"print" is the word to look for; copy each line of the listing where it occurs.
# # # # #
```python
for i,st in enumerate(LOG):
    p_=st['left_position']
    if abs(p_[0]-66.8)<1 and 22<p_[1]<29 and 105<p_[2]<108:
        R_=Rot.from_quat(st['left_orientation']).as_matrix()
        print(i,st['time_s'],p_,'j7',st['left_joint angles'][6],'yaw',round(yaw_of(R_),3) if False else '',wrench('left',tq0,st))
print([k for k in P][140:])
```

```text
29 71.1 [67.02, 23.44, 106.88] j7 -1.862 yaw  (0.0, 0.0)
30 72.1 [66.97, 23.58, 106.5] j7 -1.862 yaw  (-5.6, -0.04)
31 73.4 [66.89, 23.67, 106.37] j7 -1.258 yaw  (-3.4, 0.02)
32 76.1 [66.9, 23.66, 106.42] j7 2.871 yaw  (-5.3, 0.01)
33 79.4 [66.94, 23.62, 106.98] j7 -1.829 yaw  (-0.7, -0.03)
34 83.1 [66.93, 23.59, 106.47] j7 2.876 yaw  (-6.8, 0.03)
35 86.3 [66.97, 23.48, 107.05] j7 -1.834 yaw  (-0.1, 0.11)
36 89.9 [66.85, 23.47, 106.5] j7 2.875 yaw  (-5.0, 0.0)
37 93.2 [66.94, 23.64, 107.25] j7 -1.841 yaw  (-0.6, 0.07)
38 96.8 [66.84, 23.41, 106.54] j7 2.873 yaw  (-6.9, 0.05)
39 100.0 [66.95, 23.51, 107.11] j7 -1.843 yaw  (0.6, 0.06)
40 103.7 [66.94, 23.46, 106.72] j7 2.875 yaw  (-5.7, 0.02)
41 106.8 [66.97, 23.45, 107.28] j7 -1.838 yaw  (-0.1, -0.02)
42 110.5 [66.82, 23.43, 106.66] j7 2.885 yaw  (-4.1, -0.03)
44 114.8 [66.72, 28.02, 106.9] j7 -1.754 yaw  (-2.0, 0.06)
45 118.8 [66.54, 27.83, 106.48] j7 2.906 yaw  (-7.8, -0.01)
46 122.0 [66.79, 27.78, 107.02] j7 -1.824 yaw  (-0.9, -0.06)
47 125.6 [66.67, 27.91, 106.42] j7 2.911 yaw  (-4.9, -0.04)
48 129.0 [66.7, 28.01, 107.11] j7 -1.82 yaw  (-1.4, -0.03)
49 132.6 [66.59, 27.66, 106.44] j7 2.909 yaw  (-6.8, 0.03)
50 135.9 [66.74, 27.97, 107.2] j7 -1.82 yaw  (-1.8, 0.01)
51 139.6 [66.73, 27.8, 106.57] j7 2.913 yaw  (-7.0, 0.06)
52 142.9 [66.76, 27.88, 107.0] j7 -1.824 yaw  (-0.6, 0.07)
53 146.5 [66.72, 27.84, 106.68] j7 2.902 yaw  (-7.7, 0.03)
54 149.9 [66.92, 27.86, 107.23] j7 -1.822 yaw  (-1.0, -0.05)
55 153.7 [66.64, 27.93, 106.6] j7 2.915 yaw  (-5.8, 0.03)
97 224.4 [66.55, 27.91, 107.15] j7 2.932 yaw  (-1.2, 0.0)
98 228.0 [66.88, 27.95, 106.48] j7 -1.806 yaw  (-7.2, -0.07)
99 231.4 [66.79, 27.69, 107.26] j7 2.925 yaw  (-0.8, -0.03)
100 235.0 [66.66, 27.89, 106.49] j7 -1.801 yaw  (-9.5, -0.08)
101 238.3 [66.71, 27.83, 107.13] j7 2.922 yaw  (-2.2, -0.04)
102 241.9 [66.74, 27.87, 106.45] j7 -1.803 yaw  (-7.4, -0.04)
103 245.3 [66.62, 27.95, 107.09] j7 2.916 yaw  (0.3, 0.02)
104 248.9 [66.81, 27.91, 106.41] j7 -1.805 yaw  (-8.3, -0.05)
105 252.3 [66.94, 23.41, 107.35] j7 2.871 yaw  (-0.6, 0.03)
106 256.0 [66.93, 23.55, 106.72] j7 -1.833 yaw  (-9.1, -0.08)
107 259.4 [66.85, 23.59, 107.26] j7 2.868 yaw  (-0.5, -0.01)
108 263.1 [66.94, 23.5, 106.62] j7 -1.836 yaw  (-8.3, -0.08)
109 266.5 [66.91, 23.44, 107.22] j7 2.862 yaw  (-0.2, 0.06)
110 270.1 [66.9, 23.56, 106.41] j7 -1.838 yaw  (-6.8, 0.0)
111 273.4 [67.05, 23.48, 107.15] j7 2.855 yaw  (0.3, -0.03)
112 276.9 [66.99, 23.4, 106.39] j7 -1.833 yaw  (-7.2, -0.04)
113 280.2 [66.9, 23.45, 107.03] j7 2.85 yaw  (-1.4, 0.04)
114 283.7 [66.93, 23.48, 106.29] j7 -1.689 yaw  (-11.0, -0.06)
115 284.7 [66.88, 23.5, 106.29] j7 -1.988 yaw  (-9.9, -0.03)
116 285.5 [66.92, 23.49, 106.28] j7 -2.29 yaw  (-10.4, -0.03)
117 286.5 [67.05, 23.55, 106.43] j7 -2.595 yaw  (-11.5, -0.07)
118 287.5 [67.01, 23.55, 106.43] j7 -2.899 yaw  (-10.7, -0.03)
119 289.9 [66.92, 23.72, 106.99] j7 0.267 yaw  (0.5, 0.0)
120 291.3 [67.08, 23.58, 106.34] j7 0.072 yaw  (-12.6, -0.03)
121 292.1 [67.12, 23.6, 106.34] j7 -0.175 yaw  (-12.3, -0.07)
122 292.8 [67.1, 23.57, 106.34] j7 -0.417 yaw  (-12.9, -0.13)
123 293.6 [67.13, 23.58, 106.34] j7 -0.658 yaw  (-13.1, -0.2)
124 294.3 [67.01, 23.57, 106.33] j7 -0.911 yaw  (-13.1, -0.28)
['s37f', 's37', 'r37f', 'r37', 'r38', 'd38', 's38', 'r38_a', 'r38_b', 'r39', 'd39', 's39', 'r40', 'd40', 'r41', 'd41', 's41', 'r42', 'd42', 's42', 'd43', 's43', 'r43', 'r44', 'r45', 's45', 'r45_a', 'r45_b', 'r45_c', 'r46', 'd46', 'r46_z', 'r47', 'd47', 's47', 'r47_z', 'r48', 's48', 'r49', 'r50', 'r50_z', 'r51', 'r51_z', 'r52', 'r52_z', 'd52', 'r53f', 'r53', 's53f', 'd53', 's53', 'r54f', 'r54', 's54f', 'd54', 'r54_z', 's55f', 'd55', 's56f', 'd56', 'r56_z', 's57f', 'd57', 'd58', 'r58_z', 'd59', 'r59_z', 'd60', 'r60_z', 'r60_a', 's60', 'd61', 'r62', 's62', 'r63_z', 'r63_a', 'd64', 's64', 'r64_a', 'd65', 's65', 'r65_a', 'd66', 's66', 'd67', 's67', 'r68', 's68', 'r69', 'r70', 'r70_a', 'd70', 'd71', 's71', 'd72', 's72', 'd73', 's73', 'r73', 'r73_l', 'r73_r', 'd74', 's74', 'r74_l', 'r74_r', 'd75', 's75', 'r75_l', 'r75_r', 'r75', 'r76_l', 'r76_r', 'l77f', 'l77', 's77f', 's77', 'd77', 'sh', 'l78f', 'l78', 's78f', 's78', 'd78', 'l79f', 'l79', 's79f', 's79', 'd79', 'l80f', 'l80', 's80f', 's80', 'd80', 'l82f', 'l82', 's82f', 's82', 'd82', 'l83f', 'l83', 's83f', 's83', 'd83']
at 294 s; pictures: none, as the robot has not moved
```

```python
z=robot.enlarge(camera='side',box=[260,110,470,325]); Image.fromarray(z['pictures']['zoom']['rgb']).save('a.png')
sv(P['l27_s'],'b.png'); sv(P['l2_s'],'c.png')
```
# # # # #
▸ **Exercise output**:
        print(i,st['time_s'],p_,'j7',st['left_joint angles'][6],'yaw',round(yaw_of(R_),3) if False else '',wrench('left',tq0,st))
print([k for k in P][140:])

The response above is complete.